Fruits cueillis en fin
d'été
Il existe une
pomme qui, en fin d'été,
est grise,
terne, au
toucher rugueux, etc...
Son aspect n'attire vraiment pas le regard.
Compte tenu de la longueur
de ses sépales, elle ressemblerait à
ce pourrrait être un kaki à la même
époque, c'est à dire pas du tout mur.
On a dit que ce fruit "se rend alors coupable du délit
de
sale gueule".
Mais...
Quelques mois
plus tard, le fruit s'est transformé. Il s'est
paré de couleurs qui rendent son aspect plutôt
attrayant, sa chair est tendre, il reste de bon calibre, mais surtout,
son
goût est extraordinaire. Une telle saveur est peu commune.
Il s'agit sans
conteste d'une des meilleures pommes angevines.
Ce fruit se
nomme 'Pomme de la Rouairie'.
Il a plusieurs synonymes : "Fenouillet de Ribours", "Fenouillet de
Ribou(rg)", "Fenouillet (tendre, de)
Bossoreille", "Fenetillou", "Grise du Lion"...
Cette pomme
avait
été décrite par André Leroy
en 1873 et quelques années plus tôt (1849) par le
Comice Horticole d'Angers (en fait, il s'agit de la seule pomme qui a
eu cet honneur, signe de sa très valeur gustative).
Selon
André Leroy, cette variété avait
spontanément poussé dans la jardin de la
Rouairie, habitation située au Lion d'Angers chez un certain
monsieur de la Perraudière. Ses premiers fruits dataient de
1840.
Rapidement Madame de Bossoreille, qui habitait le château
voisin de Ribou, l'a aussi faite connaître (est-ce pour cette
raison qu'elle avait aussi été nommée
'Fenouillet de Ribourg' et qu'on la trouve sous le nom de 'Fenouillet
(de) Bossoreille' ?).
Sa
recherche s'est avérée fructueuse et
est assez épique.
Elle est
longtemps restée oubliée, comme en attente au
conservatoire de Brogdale, en Angleterre.

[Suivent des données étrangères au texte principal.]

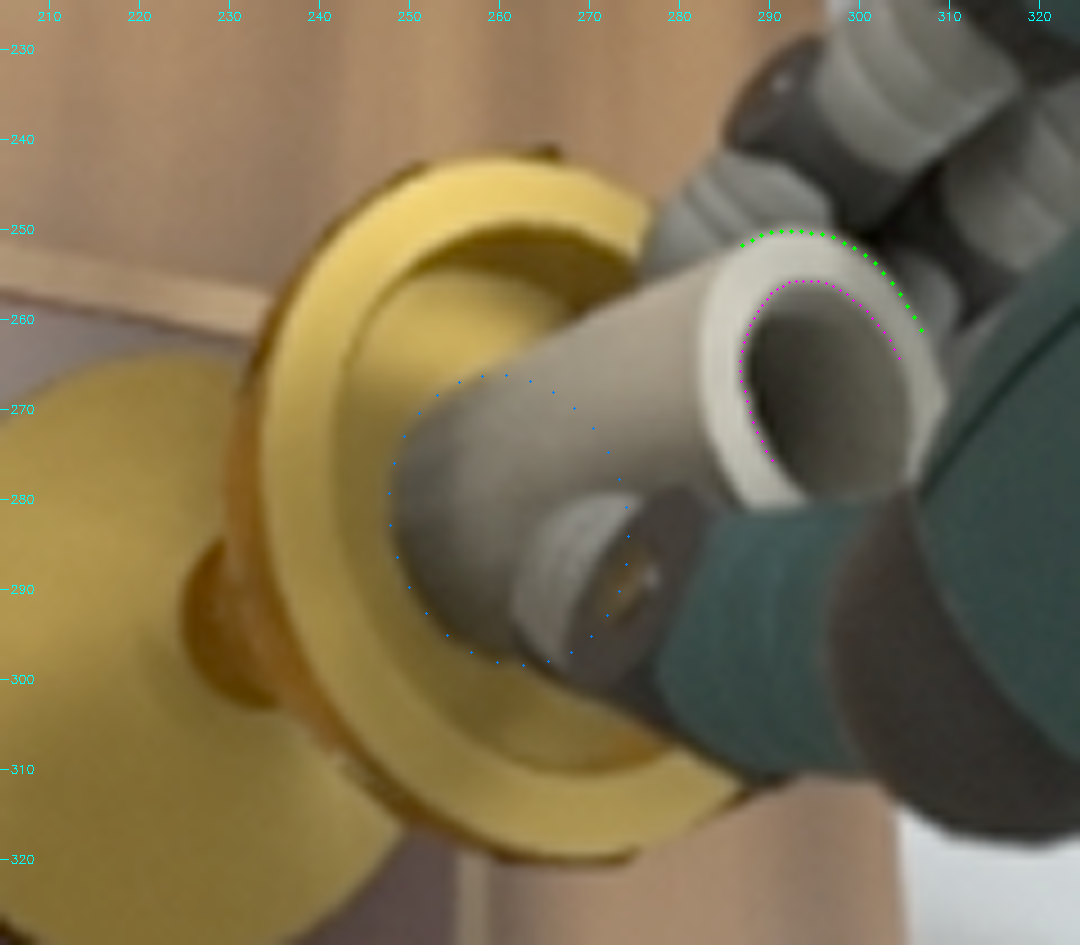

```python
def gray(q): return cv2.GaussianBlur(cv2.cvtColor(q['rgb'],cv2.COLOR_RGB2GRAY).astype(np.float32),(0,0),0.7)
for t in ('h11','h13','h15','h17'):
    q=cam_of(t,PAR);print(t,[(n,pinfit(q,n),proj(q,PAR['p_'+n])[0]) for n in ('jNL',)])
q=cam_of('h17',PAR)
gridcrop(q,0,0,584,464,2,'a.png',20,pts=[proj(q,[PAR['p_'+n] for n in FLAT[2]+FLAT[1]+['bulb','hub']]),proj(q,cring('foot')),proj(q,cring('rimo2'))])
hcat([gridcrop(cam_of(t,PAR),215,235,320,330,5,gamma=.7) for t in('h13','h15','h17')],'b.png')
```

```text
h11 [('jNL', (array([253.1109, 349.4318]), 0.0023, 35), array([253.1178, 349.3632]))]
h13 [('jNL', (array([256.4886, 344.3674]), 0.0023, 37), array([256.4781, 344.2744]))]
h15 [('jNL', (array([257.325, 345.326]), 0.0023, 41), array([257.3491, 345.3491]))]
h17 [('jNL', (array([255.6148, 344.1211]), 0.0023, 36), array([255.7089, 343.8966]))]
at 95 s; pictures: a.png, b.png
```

En 1948, elle avait fait partie du lot des
variétés
conservées à la Station Fruitière
d'Angers qui y avaient été envoyées.
A l'époque, il fallait créer de la place pour
désormais, nous
étions au lendemain de la Guerre, se consacrer uniquement
à la culture des variétés
américaines. Les « années
obscures » débutaient...
Depuis, elle est revenue en Anjou (en
"accès restreint") .
Dans le cadre du projet CorePom, une
analyse ADN a récemment été
effectuée.
A ce stade, une unique analyse ne peut pas authentifier une pomme.
Même si la traçabilité ne peut
guère être remise en cause, le nom au
départ attribué à la pomme peut
être erroné, la source d'origine peut
être sujette à l'erreur, etc.
L'idéal
serait de retrouver localement un fruit qui y correspond.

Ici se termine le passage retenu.